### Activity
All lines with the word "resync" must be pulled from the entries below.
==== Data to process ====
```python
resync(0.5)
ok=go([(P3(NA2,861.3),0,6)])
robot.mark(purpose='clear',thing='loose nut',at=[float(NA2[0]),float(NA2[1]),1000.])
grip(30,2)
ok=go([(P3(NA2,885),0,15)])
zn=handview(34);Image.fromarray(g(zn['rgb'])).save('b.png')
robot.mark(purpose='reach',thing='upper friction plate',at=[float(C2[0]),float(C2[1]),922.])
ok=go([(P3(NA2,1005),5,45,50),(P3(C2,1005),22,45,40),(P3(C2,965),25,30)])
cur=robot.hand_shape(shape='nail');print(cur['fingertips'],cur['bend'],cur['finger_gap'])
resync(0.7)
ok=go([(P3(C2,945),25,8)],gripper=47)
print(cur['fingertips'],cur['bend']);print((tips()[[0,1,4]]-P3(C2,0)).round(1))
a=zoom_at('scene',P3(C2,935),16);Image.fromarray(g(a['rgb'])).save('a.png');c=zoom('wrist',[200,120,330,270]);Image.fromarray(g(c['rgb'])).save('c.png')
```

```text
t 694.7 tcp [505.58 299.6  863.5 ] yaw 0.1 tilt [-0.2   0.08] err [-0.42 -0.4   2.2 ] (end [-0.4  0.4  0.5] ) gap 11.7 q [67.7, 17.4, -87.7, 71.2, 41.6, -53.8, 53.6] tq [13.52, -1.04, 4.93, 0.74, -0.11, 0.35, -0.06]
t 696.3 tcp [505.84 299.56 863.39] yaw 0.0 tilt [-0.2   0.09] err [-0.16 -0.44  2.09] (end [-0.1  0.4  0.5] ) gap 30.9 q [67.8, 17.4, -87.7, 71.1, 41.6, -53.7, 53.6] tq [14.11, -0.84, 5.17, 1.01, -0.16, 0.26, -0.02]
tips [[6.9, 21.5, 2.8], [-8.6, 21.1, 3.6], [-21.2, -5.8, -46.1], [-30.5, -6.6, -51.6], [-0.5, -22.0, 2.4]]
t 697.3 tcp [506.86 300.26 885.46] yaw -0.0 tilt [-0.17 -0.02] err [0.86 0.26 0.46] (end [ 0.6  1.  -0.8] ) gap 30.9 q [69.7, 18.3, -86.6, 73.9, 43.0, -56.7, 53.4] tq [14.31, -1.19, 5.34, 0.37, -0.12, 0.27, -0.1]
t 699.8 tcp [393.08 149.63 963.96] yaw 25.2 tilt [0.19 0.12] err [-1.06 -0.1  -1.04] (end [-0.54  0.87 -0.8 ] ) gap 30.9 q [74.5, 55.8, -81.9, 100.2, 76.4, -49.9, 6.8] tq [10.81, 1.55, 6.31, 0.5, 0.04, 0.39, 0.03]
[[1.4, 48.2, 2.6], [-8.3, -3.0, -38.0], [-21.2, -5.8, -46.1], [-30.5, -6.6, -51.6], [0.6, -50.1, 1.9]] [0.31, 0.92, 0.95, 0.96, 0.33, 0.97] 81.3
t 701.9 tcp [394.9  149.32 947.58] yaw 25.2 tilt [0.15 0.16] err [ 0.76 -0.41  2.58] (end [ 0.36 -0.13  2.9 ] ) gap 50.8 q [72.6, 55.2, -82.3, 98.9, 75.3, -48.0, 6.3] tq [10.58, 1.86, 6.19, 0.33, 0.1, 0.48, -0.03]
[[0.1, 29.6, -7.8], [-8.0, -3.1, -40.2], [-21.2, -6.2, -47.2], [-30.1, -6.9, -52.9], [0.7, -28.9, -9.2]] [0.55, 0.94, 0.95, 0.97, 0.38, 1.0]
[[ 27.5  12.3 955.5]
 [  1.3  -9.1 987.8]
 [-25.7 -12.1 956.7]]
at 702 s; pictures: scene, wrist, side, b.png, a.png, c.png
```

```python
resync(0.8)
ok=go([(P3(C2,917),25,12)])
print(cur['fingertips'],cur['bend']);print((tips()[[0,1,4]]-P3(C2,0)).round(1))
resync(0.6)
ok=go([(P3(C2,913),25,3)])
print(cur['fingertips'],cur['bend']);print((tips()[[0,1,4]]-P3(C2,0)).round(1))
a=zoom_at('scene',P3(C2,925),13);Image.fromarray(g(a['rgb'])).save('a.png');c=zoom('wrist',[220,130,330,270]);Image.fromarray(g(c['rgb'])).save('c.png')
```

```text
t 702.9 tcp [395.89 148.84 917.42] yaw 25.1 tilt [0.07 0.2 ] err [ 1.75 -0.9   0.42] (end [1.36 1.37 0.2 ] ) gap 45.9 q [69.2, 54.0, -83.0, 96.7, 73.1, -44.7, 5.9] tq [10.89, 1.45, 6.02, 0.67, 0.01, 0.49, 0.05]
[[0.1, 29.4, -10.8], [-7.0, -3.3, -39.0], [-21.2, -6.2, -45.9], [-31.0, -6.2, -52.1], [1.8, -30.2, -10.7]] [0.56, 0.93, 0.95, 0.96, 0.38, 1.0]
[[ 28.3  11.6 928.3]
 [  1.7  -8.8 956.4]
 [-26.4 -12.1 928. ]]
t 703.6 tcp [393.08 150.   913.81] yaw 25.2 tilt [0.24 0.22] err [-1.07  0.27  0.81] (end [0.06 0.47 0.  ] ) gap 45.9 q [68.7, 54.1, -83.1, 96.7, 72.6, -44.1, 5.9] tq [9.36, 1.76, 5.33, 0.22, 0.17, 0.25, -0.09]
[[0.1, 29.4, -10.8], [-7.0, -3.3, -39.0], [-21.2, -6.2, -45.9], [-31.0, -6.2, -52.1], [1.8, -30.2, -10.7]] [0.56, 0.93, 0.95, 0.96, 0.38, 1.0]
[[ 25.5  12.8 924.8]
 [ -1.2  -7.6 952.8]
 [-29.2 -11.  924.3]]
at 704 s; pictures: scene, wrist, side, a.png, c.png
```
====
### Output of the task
resync(0.5)
resync(0.7)
resync(0.8)
resync(0.6)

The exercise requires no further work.